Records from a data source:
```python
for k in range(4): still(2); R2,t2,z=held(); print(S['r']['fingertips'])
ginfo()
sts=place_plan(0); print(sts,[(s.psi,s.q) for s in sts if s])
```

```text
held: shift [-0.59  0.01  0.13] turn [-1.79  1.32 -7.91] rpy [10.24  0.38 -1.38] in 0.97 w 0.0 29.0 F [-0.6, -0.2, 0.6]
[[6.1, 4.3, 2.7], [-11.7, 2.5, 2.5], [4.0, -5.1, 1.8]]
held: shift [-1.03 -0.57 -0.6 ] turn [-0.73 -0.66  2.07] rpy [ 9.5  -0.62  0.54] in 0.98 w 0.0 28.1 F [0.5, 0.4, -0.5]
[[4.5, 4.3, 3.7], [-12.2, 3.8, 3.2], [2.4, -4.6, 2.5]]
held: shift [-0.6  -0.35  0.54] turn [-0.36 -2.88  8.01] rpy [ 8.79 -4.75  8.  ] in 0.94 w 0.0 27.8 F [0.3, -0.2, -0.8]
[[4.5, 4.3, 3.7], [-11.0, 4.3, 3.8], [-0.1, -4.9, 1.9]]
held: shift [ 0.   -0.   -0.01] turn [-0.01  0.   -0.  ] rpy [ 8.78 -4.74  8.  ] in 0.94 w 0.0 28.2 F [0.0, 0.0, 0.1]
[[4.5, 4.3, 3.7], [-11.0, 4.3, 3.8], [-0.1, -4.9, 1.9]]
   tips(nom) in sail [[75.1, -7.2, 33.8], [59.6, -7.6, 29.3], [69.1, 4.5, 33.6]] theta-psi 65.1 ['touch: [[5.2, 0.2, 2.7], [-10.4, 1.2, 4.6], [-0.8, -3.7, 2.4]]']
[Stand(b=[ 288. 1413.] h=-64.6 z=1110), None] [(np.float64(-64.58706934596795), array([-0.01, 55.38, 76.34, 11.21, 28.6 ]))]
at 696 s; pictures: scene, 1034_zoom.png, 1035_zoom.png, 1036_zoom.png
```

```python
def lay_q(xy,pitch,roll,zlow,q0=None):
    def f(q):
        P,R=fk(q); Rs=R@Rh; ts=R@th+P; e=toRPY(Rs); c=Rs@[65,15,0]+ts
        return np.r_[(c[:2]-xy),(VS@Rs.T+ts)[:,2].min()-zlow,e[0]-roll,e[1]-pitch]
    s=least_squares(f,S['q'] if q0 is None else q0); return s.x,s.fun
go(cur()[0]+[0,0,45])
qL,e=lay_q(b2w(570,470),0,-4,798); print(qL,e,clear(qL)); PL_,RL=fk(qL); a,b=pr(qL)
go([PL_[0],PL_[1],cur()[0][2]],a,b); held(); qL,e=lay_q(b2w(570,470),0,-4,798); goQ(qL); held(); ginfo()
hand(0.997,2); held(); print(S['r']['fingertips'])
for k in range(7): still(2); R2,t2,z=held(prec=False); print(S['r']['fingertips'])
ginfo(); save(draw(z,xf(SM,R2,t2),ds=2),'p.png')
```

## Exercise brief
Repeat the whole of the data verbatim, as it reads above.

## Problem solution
```python
for k in range(4): still(2); R2,t2,z=held(); print(S['r']['fingertips'])
ginfo()
sts=place_plan(0); print(sts,[(s.psi,s.q) for s in sts if s])
```

```text
held: shift [-0.59  0.01  0.13] turn [-1.79  1.32 -7.91] rpy [10.24  0.38 -1.38] in 0.97 w 0.0 29.0 F [-0.6, -0.2, 0.6]
[[6.1, 4.3, 2.7], [-11.7, 2.5, 2.5], [4.0, -5.1, 1.8]]
held: shift [-1.03 -0.57 -0.6 ] turn [-0.73 -0.66  2.07] rpy [ 9.5  -0.62  0.54] in 0.98 w 0.0 28.1 F [0.5, 0.4, -0.5]
[[4.5, 4.3, 3.7], [-12.2, 3.8, 3.2], [2.4, -4.6, 2.5]]
held: shift [-0.6  -0.35  0.54] turn [-0.36 -2.88  8.01] rpy [ 8.79 -4.75  8.  ] in 0.94 w 0.0 27.8 F [0.3, -0.2, -0.8]
[[4.5, 4.3, 3.7], [-11.0, 4.3, 3.8], [-0.1, -4.9, 1.9]]
held: shift [ 0.   -0.   -0.01] turn [-0.01  0.   -0.  ] rpy [ 8.78 -4.74  8.  ] in 0.94 w 0.0 28.2 F [0.0, 0.0, 0.1]
[[4.5, 4.3, 3.7], [-11.0, 4.3, 3.8], [-0.1, -4.9, 1.9]]
   tips(nom) in sail [[75.1, -7.2, 33.8], [59.6, -7.6, 29.3], [69.1, 4.5, 33.6]] theta-psi 65.1 ['touch: [[5.2, 0.2, 2.7], [-10.4, 1.2, 4.6], [-0.8, -3.7, 2.4]]']
[Stand(b=[ 288. 1413.] h=-64.6 z=1110), None] [(np.float64(-64.58706934596795), array([-0.01, 55.38, 76.34, 11.21, 28.6 ]))]
at 696 s; pictures: scene, 1034_zoom.png, 1035_zoom.png, 1036_zoom.png
```

```python
def lay_q(xy,pitch,roll,zlow,q0=None):
    def f(q):
        P,R=fk(q); Rs=R@Rh; ts=R@th+P; e=toRPY(Rs); c=Rs@[65,15,0]+ts
        return np.r_[(c[:2]-xy),(VS@Rs.T+ts)[:,2].min()-zlow,e[0]-roll,e[1]-pitch]
    s=least_squares(f,S['q'] if q0 is None else q0); return s.x,s.fun
go(cur()[0]+[0,0,45])
qL,e=lay_q(b2w(570,470),0,-4,798); print(qL,e,clear(qL)); PL_,RL=fk(qL); a,b=pr(qL)
go([PL_[0],PL_[1],cur()[0][2]],a,b); held(); qL,e=lay_q(b2w(570,470),0,-4,798); goQ(qL); held(); ginfo()
hand(0.997,2); held(); print(S['r']['fingertips'])
for k in range(7): still(2); R2,t2,z=held(prec=False); print(S['r']['fingertips'])
ginfo(); save(draw(z,xf(SM,R2,t2),ds=2),'p.png')
```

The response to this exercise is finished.